Carriero sintió que se le abría un hueco en el estómago debido a la vergüenza. Después de los robos, había pasado a otros casos sin volver a pensar en el muchacho. Aquello nunca habría sucedido durante su primer par de años en el cuerpo. Ahora, lo sabía, la información sobre el muchacho desaparecido descansaba congelada en el archivador de casos olvidados, de donde resurgía únicamente para atender las preguntas o visitas de los padres. Lo mejor que podían esperar era que apareciese un cuerpo y acabar de una vez con la espera. Carriero se levantó sin pensárselo dos veces y atravesó la sala. Alcanzó al hombre justo cuando estaba a punto de salir por la puerta.
—Disculpe, ¿señor Gabriel?
—¿Sí? —El hombre se detuvo y lo observó. Un leve parpadeo de reconocimiento alumbró su rostro—. Ah, sí, ¿qué tal está, agente?
—Les tomé declaración hace algún tiempo. Mucho tiempo. He estado revisando el caso de su hijo…
—¿Sí? —Un destello de avidez apareció bruscamente en los ojos de Gabriel—. ¿Ha descubierto algo nuevo?
Carriero se amonestó a sí mismo por su descuidada elección de palabras.
—No, yo… No sé muy bien cómo decirle esto sin parecer desleal.
Se interrumpió. Sabía que aquello no era jugar en equipo; no era, como suele decirse, «bueno para el negocio», pero no pudo evitarlo.
El padre lo miró suplicante.
—Hay un tipo. Es investigador. Solía trabajar con él. Puede que les cueste algún dinero, pero es… No sé si servirá de algo, pero la atención personal en este caso podría valer la pena el desembolso. —Le tendió una tarjeta de visita—. Puede que ni siquiera esté disponible —continuó el joven agente—, pero nunca se sabe.

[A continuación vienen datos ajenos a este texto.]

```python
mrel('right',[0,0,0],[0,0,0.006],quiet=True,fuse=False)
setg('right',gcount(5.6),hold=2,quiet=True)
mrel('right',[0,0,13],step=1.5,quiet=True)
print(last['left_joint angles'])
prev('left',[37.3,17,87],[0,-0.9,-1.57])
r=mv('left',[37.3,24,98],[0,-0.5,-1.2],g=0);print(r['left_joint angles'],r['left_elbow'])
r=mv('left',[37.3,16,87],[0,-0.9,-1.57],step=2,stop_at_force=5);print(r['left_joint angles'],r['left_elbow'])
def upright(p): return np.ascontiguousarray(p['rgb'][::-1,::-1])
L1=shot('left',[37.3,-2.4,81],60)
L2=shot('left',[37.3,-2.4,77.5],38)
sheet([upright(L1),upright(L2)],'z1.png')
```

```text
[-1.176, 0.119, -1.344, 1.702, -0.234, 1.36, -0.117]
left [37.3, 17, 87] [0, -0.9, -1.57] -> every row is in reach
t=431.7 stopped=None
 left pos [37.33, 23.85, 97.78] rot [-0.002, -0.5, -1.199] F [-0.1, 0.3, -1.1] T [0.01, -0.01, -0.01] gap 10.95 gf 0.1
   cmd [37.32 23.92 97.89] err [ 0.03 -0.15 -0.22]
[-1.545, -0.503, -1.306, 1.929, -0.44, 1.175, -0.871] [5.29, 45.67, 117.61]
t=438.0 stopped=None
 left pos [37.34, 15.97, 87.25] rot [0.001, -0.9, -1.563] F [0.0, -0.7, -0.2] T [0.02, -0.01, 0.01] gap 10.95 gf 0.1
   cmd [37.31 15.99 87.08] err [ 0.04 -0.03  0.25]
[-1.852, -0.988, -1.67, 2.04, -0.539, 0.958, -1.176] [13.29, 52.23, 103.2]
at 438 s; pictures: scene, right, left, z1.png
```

Paul notó que se venía abajo. Había esperado obtener información. Una tarjeta de visita no le servía de nada en aquel momento. Se le ocurrió hablarle al agente sobre los dos investigadores a los que ya habían contratado, la considerable porción de sus ahorros que habían gastado alegremente a cambio de apenas una serie de reuniones mensuales en cafeterías mientras los investigadores intentaban mitigar su falta de resultados con informes hinchados de palabrería sacados por impresora láser. En cambio, se limitó a aceptar la tarjeta.
—Gracias. Será mejor que encuentre a mi esposa.
Paul se guardó la tarjeta en el bolsillo y salió tras Carol.
Carol estaba sentada, casi catatónica, en la oscura sala de estar. La noche había descendido en silencio sin que ella se hubiese percatado siquiera. La única luz de la sala provenía del silenciado televisor. Su fragilidad era tal que cualquier decepción cobraba gran peso y poder.
La puerta se abrió y Paul entró con Tater de la correa. Soltó al perro y después apagó el televisor.
—Carol, vamos a la cama.
Aunque ella no dio muestras de haberle oído, se levantó y se dirigió a las escaleras, seguida de cerca por Paul.
Junto al primer escalón, Paul pulsó el interruptor de la luz, iluminando la entrada de la casa para Jamie, como hacían cada noche.
Carol lo miró y después apagó las luces antes de subir.